Theorem 5 (Rogers’ theorem for cyclic groups of prime order) Rogers’ theorem holds when ${G = {\bf Z}/p^n {\bf Z}}$ for some prime power ${p^n}$ .

Theorem 6 (Rogers’ theorem preserved under products) If Rogers’ theorem holds for two finite abelian groups ${G_1, G_2}$ of coprime orders, then it also holds for the product ${G_1 \times G_2}$ .

The case of cyclic groups of prime order is trivial, because the subgroups of ${G}$ are totally ordered. In this case ${\bigcup_{j=1}^k H_j}$ is simply the largest of the ${H_j}$ , which has the same size as ${a_j + H_j}$ and thus has lesser or equal cardinality to ${\bigcup_{j=1}^k a_j + H_j}$ .
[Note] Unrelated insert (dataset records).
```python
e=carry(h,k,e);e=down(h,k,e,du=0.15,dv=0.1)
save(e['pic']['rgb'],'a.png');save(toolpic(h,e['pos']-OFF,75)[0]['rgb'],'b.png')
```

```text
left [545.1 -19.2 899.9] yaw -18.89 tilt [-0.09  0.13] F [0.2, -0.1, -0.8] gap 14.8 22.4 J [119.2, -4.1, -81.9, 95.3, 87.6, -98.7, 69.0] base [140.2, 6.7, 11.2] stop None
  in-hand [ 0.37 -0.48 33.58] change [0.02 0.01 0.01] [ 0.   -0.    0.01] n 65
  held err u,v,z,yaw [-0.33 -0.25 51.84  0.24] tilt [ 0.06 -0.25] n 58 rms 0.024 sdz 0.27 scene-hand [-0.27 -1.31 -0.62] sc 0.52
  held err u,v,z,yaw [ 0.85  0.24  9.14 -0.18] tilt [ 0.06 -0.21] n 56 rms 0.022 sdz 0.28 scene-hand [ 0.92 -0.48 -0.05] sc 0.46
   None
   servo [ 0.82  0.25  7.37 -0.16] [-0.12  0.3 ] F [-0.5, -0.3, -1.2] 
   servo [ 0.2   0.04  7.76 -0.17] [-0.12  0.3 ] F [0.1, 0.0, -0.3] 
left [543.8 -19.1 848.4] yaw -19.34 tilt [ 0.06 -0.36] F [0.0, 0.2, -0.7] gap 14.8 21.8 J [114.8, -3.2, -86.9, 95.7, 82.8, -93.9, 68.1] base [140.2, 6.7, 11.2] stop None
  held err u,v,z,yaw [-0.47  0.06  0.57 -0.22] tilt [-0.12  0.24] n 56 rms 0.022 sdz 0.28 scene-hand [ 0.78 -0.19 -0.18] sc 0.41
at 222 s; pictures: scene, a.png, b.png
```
The preservation of Rogers’ theorem under products is also routine to verify. By the coprime orders of ${G_1,G_2}$ and standard group theoretic arguments (e.g., Goursat’s lemma, the Schur–Zassenhaus theorem, or the classification of finite abelian groups), one can see that any subgroup ${H_j}$ of ${G_1 \times G_2}$ splits as a direct product ${H_j = H_{j,1} \times H_{j,2}}$ of subgroups of ${G_1,G_2}$ respectively, so the cosets ${a_j + H_j}$ also split as

$\displaystyle a_j + H_j = (a_{j,1} + H_{j,1}) \times (a_{j,2} + H_{j,2}).$

Applying Rogers’ theorem for ${G_2}$ to each “vertical slice” of ${G_1 \times G_2}$ and summing, we see that

$\displaystyle |\bigcup_{j=1}^k (a_{j,1} + H_{j,1}) \times (a_{j,2} + H_{j,2})| \geq |\bigcup_{j=1}^k (a_{j,1} + H_{j,1}) \times H_{j,2}|$

and then applying Rogers’ theorem for ${G_1}$ to each “horizontal slice” of ${G_1 \times G_2}$ and summing, we obtain

$\displaystyle |\bigcup_{j=1}^k (a_{j,1} + H_{j,1}) \times H_{j,2}| \geq |\bigcup_{j=1}^k H_{j,1} \times H_{j,2}|.$

Combining the two inequalities, we obtain the claim.